Très tôt rebelle, il se trouva pris dans une course poursuite avec des bonne-sœurs. Il était dans une école maternelle tenue par des religieuses, et déjà la structure scolaire ne lui plaisait guère. Il avait donc décidé de rentrer chez lui, ce qui ne semblait pas convenir à ces pauvres femmes qui face à sa volonté farouche n’ont eu d’autre choix que de courser à deux ou trois un petit garçon de trois ans et demi pour l’empêcher de partir. Il a gardé de cette époque et de cet épisode, pendant de nombreuses années une peur, puis une répulsion profonde des religieuses, et mêmes des religieux de toutes sortes.

Lui et sa sœur, avaient reçu, pour une occasion quelconque, de beaux arrosoirs en plastique pour compléter l’équipement de plage constitué de pelles, de râteaux, de sauts et moules diverses. Mais voilà, un jour, s’étant disputé pour une raison enfantine avec sa petite sœur, pour le punir, son père dans une grande colère, avait pris une paire de ciseaux, les arrosoirs, et les avait consciencieusement découpés, avant de l’enfermer dans un placard. Son père s’était confondu ensuite en excuse. Certes l’enfant fut un peu rassuré, mais la sombre et poignante étreinte du cœur avait été rude. L’angoisse sourde des jours d’abandon, la terreur de la séquestration venaient de faire une nouvelle incursion au fond de son être.

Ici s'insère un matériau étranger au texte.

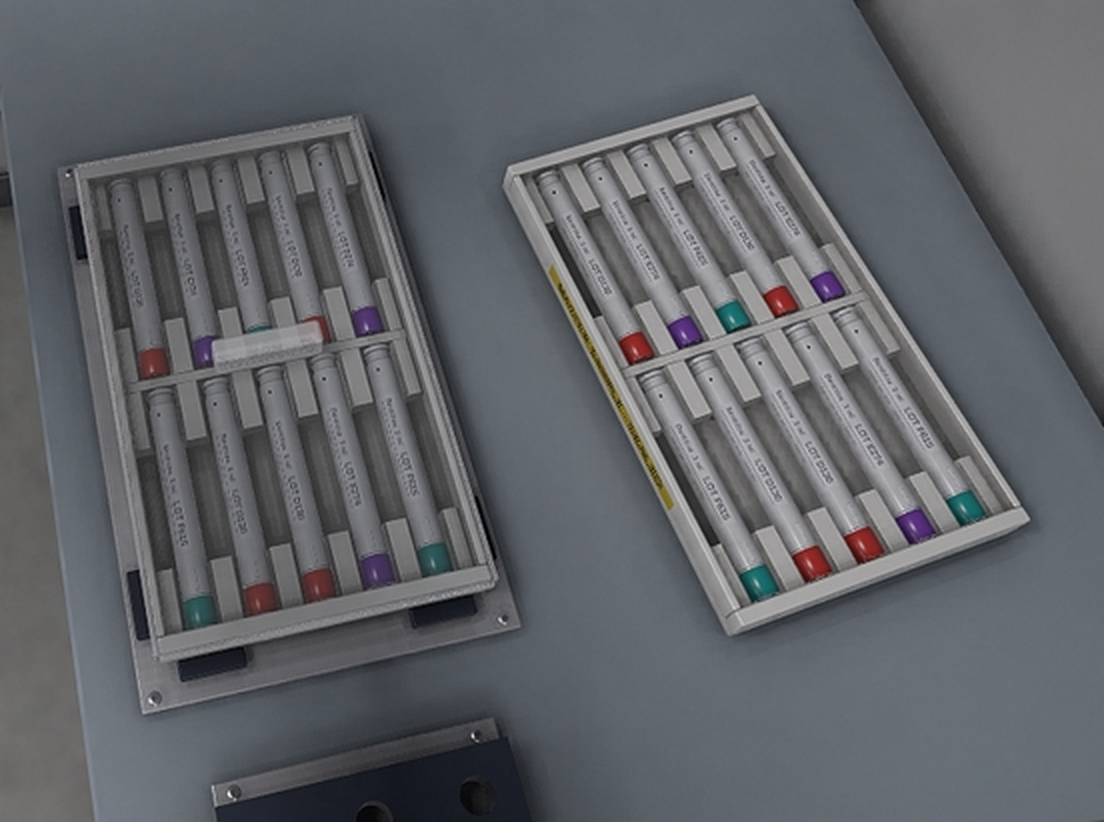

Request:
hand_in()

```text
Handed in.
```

Quatre ans, ce fut l’apprentissage du vélo. Un beau vélo bleu, aux roues larges. Ce fut dur, rude, déjà que ne pas aimer être en présence des autres petits enfants semblait étrange à ce père, il n’était pas question de ne pas y arriver avec ce foutu vélo. Alors le petit garçon s’est accroché, il a séré les dents. Il était moins difficile de faire face à la peur de tomber et de se faire mal qu’à l’angoisse d’être à nouveau abandonner par ce père mélange d’amour et de colère terrible.